I love bunko books. People take me for an avid reader, but I'm really not. I'm reading all the time, but it's not usually books per se. I harbour a lot of passive aggression towards the anglo-saxon publishing industry. Outside of fine art and architecture publishing, anglo-saxon publishers don't make the kind of books I want to read, either in their selection of writers or in their presentation of books as beautiful and desireable objects. The books are garrulous, familiar, chatty, a sort of printed television. The graphics, whether slick or sick, are flashy. Marketing is everything. What I tend to want from books is something quiet, wise, curious, otherworldly, intriguing and dignified. I love French, Italian, German and Japanese books, and I love old books. I want texts with a sombre and strange tone, something like Peter Handke's 'assaying' into tiredness or Tanizaki's essay 'In Praise of Shadows', which I just bought in Kyoto in a tiny, cheap bunko edition. I suppose I want books to have something dead about them. Perhaps I prefer my writers dead too, or at least morbid. But mainly I want books to be small, cheap, delicate, generic, portable, modest, understated, serious, collectible. I want books I can read on a train, or sitting cross-legged at home on tatami at my kotatsu table, my denki poto to hand, its combination of electronics and thermos vacuum keeping my green tea water bubbling.

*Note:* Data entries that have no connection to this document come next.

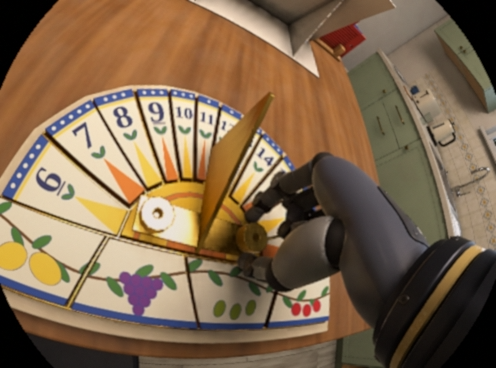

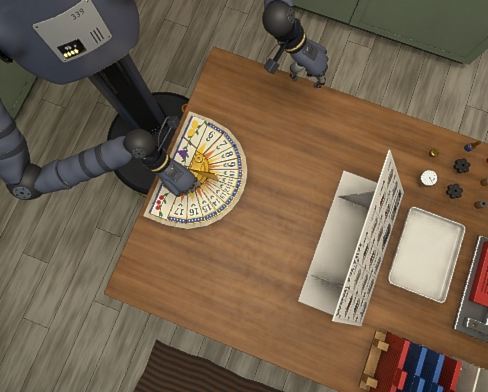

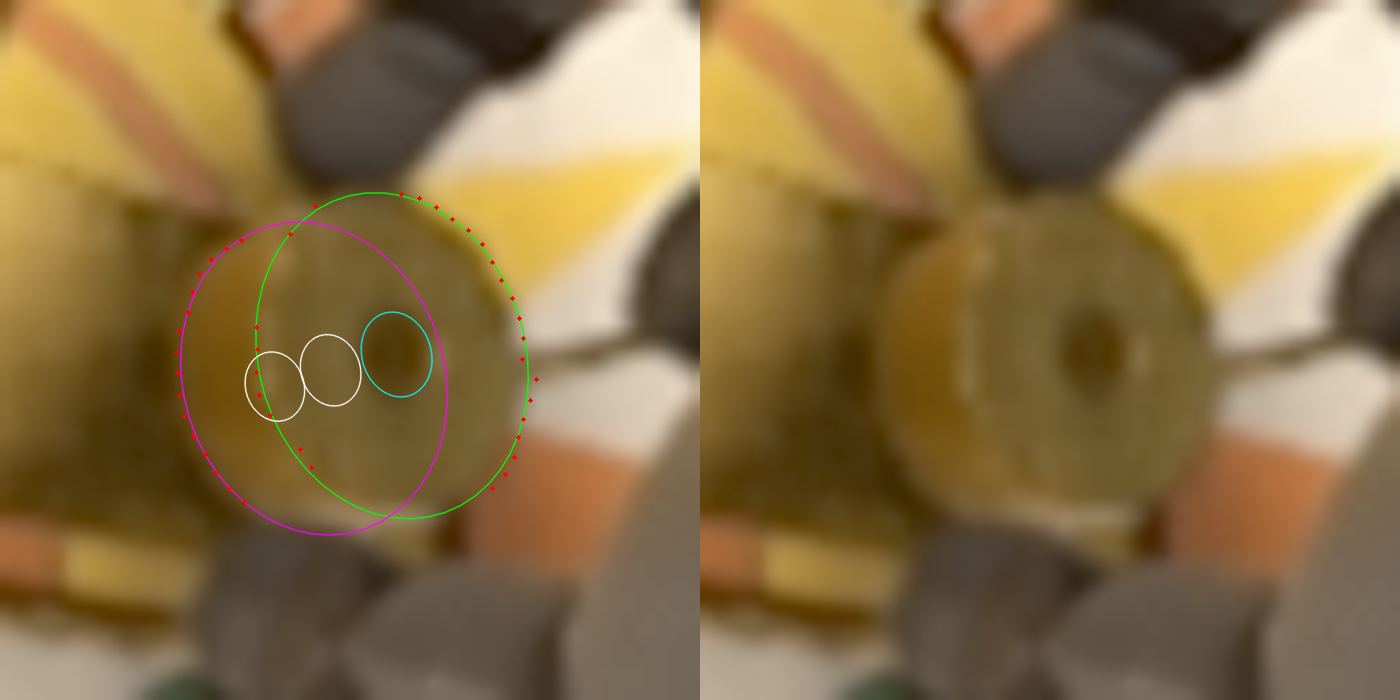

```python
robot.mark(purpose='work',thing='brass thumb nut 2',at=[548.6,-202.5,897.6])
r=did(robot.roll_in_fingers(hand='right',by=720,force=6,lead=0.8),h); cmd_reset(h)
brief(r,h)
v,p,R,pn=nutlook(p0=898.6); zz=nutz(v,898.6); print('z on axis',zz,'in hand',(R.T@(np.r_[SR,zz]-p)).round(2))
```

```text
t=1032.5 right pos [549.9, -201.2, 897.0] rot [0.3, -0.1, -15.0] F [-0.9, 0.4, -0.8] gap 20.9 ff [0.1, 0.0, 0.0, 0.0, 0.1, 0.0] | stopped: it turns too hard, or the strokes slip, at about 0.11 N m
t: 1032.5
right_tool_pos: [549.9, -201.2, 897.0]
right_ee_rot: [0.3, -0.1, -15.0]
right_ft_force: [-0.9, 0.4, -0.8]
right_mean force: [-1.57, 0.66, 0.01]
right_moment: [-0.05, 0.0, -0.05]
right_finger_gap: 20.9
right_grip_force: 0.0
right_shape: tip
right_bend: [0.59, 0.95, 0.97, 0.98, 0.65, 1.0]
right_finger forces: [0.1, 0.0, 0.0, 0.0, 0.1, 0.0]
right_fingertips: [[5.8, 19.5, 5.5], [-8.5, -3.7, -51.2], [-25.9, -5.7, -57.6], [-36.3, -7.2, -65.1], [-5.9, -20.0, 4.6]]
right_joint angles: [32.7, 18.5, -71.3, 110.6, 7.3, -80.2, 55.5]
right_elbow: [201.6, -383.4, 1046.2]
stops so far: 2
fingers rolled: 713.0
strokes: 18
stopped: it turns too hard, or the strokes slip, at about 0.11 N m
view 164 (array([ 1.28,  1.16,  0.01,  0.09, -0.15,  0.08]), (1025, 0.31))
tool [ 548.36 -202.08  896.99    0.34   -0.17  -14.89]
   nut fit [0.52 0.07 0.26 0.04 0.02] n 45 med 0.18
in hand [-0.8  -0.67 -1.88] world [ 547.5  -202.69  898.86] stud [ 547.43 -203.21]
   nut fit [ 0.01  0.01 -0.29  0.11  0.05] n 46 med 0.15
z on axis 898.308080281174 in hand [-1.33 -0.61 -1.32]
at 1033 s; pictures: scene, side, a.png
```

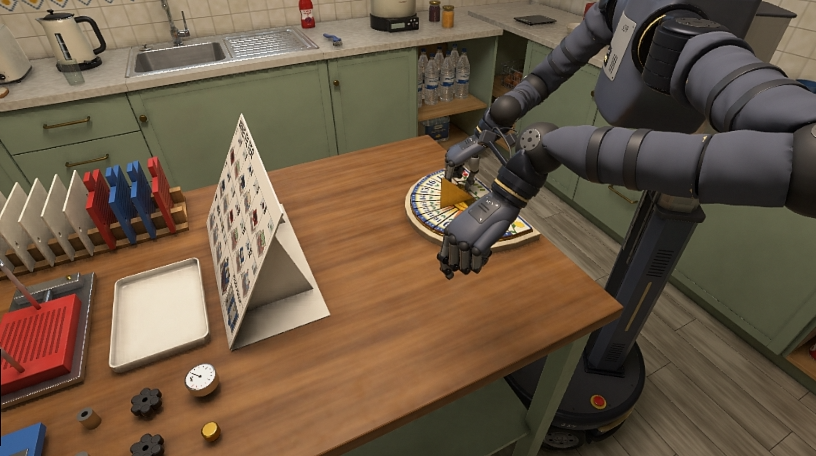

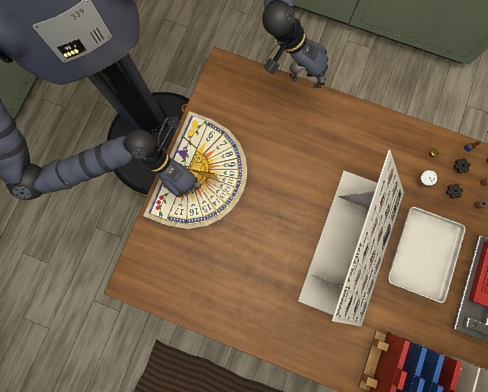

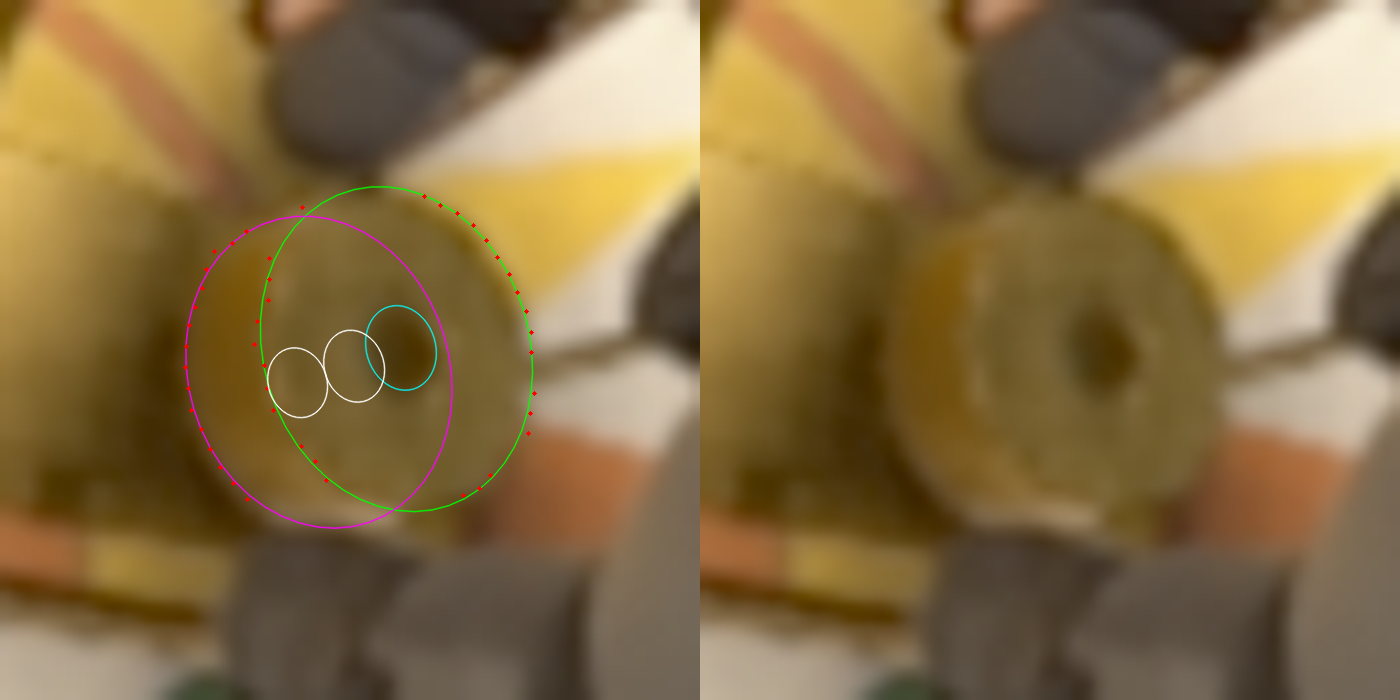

I love classics and I love generics. When I first arrived in London and invented the Momus character I was buying a lot of Loeb Classics. Like French books, these come with a strict fixed format and a generic wrapper. They have a timeless dignity (which also happened, in the 80s, to tie in with the timely typographic classicism of Malcolm Garrett and Peter Saville). I wish I'd had the foresight and the balls to make every Momus album sleeve conform to a strict generic pattern; the same layout, the same typeface, like classical sheet music or the NRF. I suppose the people who've come closest to that are The Smiths and Belle and Sebastian.

I missed my best chance at generic sleeves when, making my first album for 4AD, I turned down Ivo's offer of a sleeve by 23 Envelope. It's one of the biggest regrets of my career. But things haven't turned out so badly in the end. Far from generic, Momus sleeves have been made by all sorts of people and used all sorts of styles. They've come from acclaimed names like Pierre et Gilles and Me Company ('Timelord' and 'Hippopotamomus'), they've bought into existing styles (the in-house designers of Smash Hits magazine and John Calder Books made several of my early sleeves -- an odd dialectic, but one which tells you a lot about early Momus), or they've helped launch the careers of new talents (Rafael Jiminez, now an established graphic designer in LA, made his first sleeve for 'Voyager', and 'Folktronic' and 'Oskar Tennis Champion' were the first CD jackets by the very talented 3D environments designer Florian Perret. The 2005 album will, rather surprisingly, be James Goggin's first published record sleeve too.)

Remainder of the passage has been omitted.